Design And Study Of Test Rig For Inertial Response Of Full-capacity Wind Turbine

In the electricity grid, the increasing penetration of variable speed wind turbines will lead to a reduction of connected conventional power plants. As the rotational speed of the wind turbine and the electricity grid are decoupled by power electronic converters, the wind turbine doesn't present its inertia towards the grid, thus the total rotational inertia of the grid is decreasing significantly. This will result in faster and larger frequency deviations after the power unbalance between generation and load. So it's important to make the variable speed wind turbine to present its inertial response characteristic whenever needed to maintain the stability of the power system during a transient situation. This thesis studies two kinds of inertia control strategies of wind turbines with full-capacity power converters. An inertial experimental platform for the full-capacity wind turbine is designed and accomplished, with what the feasibility of the presented control strategies is demonstrated.The basic structure and typical grid-connected control strategy of the full-capacity wind turbine are introduced firstly. GSC model is built, SCIG control model is analyzed, and two kinds of grid-connected control strategies are researched, i.e.
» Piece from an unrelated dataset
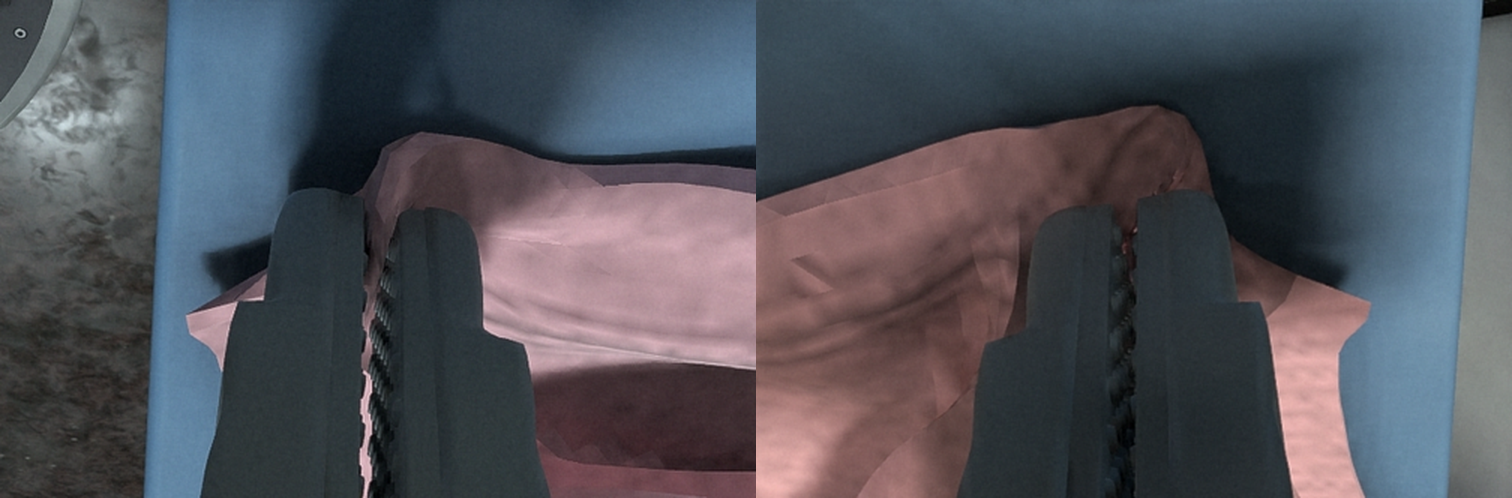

GSC&MSC. The common inertial control strategies are analyzed and researched, i.e., the df/dt inertial control strategy and the inertial control strategy by optimizing PLL, which are respectively popular based the two kinds of grid-connected control strategies. Simulation model is built in MATLAB/Simulink. An inertial experimental platform for the full-capacity wind turbine is designed and accomplished, and experiment results demonstrate the feasibility and correctness of the presented control strategies.